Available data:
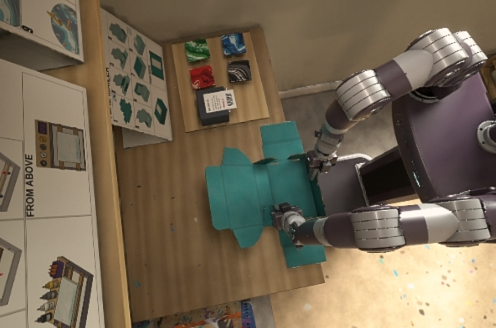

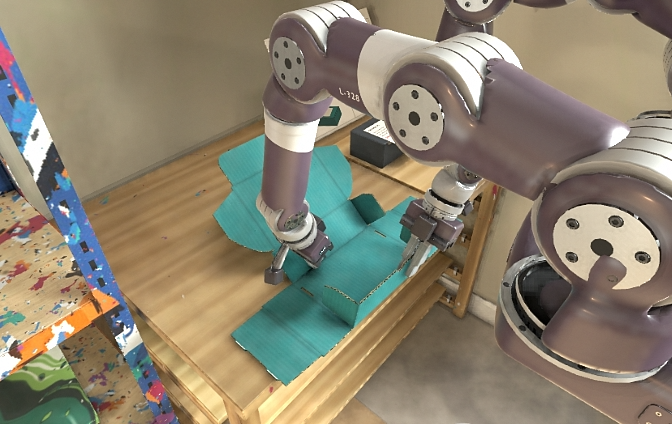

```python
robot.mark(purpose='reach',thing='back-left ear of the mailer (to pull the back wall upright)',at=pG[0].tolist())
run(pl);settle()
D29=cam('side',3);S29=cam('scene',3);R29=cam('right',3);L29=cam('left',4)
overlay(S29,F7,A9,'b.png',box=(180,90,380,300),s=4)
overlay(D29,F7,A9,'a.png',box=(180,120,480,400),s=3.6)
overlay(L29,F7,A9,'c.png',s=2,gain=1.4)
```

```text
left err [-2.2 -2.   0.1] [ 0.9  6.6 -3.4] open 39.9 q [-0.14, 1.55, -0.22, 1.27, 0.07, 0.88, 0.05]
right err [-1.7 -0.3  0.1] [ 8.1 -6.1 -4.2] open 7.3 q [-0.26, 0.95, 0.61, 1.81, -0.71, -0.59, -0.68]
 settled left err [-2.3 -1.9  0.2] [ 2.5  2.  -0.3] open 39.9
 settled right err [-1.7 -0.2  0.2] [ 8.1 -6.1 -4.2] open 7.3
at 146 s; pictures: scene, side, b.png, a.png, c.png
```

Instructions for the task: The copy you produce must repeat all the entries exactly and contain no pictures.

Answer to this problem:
```python
robot.mark(purpose='reach',thing='back-left ear of the mailer (to pull the back wall upright)',at=pG[0].tolist())
run(pl);settle()
D29=cam('side',3);S29=cam('scene',3);R29=cam('right',3);L29=cam('left',4)
overlay(S29,F7,A9,'b.png',box=(180,90,380,300),s=4)
overlay(D29,F7,A9,'a.png',box=(180,120,480,400),s=3.6)
overlay(L29,F7,A9,'c.png',s=2,gain=1.4)
```

```text
left err [-2.2 -2.   0.1] [ 0.9  6.6 -3.4] open 39.9 q [-0.14, 1.55, -0.22, 1.27, 0.07, 0.88, 0.05]
right err [-1.7 -0.3  0.1] [ 8.1 -6.1 -4.2] open 7.3 q [-0.26, 0.95, 0.61, 1.81, -0.71, -0.59, -0.68]
 settled left err [-2.3 -1.9  0.2] [ 2.5  2.  -0.3] open 39.9
 settled right err [-1.7 -0.2  0.2] [ 8.1 -6.1 -4.2] open 7.3
at 146 s; pictures: scene, side, b.png, a.png, c.png
```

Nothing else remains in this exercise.